Чарли на минуту задумался.
— Видите ли, я знаю ее практически всю жизнь.
— По той же причине вам нравится ваш друг Саймон, да? — улыбнулась Лидия.
Он чувствовал, что слова ее несправедливы.
— Ну ладно. Теперь ведите меня к картинам, которые нравятся вам.
Все вышло наоборот. Не он, как предполагал Чарли, просвещает ее, рассказывает о картинах так, что привлекает ее интерес к великим полотнам, которые всегда любил, но она его ведет. Прекрасно. Он вполне готов отдаться на ее волю и посмотреть, что из этого получится.
«Ну конечно, она же русская, — сказал он себе. — Надо с этим считаться».
Они шли и шли мимо множества полотен, из залы в залу — Лидия не без труда отыскивала дорогу, но наконец она остановила Чарли перед небольшим полотном, которое легко можно было бы не заметить, если не ищешь именно его.
— Шарден, — сказал Чарли. — Да, я его видел.
— Но вы когда-нибудь присматривались к нему?
— А как же. Шарден в своем роде совсем не плохой художник. Мама очень его ценит. Мне и самому в общем-то нравятся его натюрморты.
— И ничего другого вы в этом не видите? Я просто в отчаянии.

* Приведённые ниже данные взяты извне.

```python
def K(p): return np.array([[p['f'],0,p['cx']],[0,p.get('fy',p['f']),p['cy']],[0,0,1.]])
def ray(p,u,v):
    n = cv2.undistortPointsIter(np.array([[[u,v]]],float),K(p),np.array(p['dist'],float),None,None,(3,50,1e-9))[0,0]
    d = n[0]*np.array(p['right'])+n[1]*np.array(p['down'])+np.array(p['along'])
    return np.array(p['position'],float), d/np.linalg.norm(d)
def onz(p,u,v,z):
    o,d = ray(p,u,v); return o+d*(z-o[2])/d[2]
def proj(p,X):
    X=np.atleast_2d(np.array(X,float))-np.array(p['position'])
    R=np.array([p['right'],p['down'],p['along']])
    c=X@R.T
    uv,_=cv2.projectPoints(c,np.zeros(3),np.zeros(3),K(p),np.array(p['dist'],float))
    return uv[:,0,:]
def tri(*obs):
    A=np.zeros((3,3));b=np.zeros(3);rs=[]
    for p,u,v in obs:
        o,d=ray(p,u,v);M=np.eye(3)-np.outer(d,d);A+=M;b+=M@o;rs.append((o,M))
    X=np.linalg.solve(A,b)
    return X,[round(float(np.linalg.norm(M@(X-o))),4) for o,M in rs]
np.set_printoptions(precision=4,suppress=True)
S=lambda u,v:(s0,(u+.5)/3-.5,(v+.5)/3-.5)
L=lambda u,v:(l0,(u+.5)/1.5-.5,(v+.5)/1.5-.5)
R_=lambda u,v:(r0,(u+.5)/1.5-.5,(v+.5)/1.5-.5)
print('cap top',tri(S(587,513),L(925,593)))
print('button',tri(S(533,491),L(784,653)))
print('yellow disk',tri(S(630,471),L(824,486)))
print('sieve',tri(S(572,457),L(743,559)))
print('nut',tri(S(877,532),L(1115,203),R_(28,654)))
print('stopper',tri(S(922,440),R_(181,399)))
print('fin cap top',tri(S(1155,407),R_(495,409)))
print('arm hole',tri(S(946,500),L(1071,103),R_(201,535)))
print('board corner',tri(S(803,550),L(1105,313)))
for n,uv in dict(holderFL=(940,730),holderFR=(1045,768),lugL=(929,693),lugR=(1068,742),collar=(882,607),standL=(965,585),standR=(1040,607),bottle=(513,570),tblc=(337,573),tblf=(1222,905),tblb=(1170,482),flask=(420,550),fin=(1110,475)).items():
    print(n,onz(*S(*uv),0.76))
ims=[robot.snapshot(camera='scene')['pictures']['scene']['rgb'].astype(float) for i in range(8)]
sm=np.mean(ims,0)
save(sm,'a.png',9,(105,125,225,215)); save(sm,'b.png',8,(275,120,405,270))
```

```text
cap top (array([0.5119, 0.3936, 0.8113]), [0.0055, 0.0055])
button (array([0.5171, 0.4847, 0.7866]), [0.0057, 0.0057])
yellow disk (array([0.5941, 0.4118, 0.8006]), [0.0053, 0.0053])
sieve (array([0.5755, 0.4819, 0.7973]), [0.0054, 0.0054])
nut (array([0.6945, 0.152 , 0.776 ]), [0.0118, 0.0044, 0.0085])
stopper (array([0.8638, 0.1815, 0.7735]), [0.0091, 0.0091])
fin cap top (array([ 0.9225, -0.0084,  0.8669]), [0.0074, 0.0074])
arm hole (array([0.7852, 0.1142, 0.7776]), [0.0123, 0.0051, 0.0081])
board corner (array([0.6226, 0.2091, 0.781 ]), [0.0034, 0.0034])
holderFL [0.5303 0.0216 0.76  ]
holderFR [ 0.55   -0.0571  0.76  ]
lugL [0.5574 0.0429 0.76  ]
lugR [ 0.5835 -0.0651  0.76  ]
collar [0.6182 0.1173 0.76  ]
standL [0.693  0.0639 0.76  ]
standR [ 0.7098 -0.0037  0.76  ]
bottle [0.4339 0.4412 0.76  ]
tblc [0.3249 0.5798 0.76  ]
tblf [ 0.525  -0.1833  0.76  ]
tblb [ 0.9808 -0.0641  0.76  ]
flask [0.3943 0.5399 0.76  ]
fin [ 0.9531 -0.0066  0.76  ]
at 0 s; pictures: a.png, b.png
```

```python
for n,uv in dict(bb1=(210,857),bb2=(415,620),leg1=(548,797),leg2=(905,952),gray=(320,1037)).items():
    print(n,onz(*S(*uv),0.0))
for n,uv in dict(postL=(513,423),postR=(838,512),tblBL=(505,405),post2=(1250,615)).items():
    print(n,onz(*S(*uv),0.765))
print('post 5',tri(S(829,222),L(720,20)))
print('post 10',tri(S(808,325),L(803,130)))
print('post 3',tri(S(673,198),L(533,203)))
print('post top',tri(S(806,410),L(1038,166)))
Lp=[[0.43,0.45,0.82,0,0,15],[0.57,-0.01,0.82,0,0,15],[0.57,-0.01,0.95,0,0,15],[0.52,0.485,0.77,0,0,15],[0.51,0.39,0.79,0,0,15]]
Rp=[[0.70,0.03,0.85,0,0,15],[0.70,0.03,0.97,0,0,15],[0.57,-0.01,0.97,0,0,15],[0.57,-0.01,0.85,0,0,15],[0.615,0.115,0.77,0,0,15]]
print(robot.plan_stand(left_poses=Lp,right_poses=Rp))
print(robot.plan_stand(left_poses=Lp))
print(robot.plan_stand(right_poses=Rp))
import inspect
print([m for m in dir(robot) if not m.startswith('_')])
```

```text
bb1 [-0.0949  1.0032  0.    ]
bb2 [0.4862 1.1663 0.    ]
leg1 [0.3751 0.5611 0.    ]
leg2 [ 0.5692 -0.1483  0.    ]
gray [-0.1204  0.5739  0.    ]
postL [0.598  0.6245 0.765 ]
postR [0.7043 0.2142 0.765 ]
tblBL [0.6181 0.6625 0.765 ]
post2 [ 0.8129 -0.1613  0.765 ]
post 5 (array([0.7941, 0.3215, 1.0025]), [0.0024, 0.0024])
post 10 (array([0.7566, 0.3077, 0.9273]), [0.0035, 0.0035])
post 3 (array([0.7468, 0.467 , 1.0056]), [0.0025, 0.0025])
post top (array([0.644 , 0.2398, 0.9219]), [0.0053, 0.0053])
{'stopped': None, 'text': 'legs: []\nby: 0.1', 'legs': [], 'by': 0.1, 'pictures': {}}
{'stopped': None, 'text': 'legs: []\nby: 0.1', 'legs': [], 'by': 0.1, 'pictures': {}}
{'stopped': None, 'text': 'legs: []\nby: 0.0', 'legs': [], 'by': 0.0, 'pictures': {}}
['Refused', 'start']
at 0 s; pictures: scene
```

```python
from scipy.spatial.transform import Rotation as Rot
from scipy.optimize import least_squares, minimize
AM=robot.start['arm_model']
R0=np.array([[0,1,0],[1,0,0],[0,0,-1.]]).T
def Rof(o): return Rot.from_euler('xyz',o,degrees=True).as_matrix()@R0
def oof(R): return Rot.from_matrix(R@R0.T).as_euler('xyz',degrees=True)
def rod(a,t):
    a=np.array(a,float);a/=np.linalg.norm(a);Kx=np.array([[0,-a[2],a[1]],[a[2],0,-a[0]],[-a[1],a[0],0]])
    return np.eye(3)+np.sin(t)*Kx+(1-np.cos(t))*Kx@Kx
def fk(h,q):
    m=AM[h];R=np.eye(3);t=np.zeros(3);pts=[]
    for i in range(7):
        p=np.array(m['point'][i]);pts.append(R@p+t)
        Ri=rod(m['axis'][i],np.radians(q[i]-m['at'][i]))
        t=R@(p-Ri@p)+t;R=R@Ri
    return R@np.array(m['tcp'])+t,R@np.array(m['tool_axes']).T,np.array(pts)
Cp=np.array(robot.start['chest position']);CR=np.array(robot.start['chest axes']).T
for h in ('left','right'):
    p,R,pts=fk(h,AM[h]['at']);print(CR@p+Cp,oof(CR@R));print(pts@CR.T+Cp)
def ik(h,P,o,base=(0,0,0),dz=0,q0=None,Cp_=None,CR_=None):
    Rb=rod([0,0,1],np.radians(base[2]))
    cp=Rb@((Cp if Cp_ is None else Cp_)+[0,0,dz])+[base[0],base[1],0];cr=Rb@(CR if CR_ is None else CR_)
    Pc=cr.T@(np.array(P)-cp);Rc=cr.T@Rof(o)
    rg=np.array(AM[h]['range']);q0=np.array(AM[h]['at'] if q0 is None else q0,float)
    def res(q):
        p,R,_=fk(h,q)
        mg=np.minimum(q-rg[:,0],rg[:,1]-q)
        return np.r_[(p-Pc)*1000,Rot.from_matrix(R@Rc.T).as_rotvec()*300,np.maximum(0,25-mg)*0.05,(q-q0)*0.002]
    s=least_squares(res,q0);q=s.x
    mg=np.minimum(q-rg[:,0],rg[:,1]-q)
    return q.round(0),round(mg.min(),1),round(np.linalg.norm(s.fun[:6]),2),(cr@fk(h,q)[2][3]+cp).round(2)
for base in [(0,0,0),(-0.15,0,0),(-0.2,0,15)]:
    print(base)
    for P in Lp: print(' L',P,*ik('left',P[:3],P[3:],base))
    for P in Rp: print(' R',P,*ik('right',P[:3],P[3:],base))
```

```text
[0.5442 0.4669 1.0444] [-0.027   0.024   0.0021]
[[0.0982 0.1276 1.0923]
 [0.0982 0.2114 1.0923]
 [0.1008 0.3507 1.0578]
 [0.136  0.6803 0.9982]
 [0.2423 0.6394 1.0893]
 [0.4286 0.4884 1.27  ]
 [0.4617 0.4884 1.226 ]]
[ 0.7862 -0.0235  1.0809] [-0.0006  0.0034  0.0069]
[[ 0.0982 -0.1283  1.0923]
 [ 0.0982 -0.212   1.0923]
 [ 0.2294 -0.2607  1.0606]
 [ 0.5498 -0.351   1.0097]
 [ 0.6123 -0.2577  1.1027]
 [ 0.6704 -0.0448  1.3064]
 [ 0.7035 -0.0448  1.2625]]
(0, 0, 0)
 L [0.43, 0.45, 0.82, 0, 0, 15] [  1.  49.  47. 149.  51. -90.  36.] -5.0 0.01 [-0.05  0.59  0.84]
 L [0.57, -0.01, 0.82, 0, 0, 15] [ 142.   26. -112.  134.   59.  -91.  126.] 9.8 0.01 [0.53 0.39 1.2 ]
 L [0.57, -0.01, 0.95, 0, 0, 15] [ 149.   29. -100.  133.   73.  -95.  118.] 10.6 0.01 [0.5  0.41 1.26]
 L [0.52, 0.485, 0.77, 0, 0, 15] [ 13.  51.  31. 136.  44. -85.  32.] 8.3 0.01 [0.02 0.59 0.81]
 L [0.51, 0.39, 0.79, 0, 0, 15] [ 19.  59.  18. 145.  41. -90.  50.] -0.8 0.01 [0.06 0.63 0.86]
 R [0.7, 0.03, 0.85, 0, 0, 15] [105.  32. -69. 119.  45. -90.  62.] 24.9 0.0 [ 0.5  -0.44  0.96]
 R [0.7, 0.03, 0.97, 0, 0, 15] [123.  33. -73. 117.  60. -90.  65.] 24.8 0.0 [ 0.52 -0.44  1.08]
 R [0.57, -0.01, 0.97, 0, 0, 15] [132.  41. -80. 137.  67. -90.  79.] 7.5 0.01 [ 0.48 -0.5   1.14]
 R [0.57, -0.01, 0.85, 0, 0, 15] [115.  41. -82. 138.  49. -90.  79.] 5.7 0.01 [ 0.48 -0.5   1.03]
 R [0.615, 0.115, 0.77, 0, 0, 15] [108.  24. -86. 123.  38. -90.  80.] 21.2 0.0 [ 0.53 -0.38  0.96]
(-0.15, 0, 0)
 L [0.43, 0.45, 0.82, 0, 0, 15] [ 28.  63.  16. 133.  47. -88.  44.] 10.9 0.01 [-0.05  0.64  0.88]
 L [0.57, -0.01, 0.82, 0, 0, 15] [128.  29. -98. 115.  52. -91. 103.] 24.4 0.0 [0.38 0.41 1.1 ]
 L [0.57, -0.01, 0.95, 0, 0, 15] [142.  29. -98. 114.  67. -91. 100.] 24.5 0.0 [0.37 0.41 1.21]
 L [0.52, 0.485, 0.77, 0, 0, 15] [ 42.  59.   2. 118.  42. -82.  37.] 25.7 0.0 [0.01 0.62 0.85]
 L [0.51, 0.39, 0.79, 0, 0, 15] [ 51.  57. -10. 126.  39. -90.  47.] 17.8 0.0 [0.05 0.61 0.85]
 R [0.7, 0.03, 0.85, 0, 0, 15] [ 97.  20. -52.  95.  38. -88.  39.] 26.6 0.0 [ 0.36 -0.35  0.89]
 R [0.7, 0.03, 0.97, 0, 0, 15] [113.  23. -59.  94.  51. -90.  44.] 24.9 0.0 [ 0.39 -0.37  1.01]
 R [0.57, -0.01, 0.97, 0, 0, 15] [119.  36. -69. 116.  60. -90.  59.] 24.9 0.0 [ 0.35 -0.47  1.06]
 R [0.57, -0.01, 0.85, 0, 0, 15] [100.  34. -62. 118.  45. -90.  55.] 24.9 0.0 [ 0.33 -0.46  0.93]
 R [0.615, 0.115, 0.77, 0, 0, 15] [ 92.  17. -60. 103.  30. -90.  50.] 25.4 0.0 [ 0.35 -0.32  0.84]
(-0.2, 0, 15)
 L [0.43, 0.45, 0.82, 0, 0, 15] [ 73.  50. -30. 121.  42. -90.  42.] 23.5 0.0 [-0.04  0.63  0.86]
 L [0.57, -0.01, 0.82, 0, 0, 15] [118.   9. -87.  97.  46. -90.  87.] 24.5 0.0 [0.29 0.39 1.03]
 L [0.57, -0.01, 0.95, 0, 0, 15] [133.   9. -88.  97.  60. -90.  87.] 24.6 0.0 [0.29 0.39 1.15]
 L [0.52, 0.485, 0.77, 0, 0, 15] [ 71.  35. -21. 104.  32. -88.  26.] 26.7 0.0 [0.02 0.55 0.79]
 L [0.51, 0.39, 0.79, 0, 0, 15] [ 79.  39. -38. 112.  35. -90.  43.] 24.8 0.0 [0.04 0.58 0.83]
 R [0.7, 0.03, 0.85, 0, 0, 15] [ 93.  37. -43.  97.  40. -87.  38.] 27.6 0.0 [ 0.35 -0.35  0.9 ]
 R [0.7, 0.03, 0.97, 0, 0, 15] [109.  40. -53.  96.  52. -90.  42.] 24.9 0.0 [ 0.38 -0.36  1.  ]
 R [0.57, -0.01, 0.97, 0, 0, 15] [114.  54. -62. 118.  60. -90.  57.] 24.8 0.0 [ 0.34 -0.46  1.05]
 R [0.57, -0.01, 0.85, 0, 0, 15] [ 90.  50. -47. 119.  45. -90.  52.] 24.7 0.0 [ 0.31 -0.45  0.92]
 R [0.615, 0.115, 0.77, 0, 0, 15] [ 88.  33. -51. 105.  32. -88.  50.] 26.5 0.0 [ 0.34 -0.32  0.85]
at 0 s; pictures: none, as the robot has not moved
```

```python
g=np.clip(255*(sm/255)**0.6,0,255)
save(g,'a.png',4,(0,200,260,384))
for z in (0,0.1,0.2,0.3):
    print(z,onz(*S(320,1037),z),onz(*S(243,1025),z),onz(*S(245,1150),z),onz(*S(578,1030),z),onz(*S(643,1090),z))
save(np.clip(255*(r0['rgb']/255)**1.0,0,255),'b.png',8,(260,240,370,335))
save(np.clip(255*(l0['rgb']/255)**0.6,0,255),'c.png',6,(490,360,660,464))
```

— В отчаянии? — удивленно воскликнул Чарли. — Из-за каравая хлеба с бутылью вина? Хотя, конечно, прекрасно написано.
— Да, вы правы, написано прекрасно; написано с любовью и состраданием. Это не просто каравай хлеба и бутыль вина, это хлеб жизни и кровь Христова, но не укрытые от тех, кто томится голодом и жаждой, и скупо раздаваемые священниками по торжественным случаям. Это ежедневная пища страждущих. Эта картина такая скромная, безыскусственная, человечная, исполненная сочувствия. Это вино и хлеб бедняков, которым только и нужно, чтобы их оставили в покое, позволили свободно трудиться и есть свою простую пищу. Это крик презираемых и отверженных. Она говорит вам, что, как бы ни были грешны люди, в душе они добры. Этот хлеб и вино — символы радостей и горестей смиренных и кротких. Они не просят милости и любви вашей; они вам говорят, что они из той же плоти и крови, что и вы. Они говорят вам, что жизнь коротка и трудна, а в могиле холодно и одиноко. Это не просто хлеб и вино. Это тайна жребия человека на земле, его тоски по толике дружбы, толике любви, тайна его безропотной покорности, когда он видит, что даже и в этом ему отказано.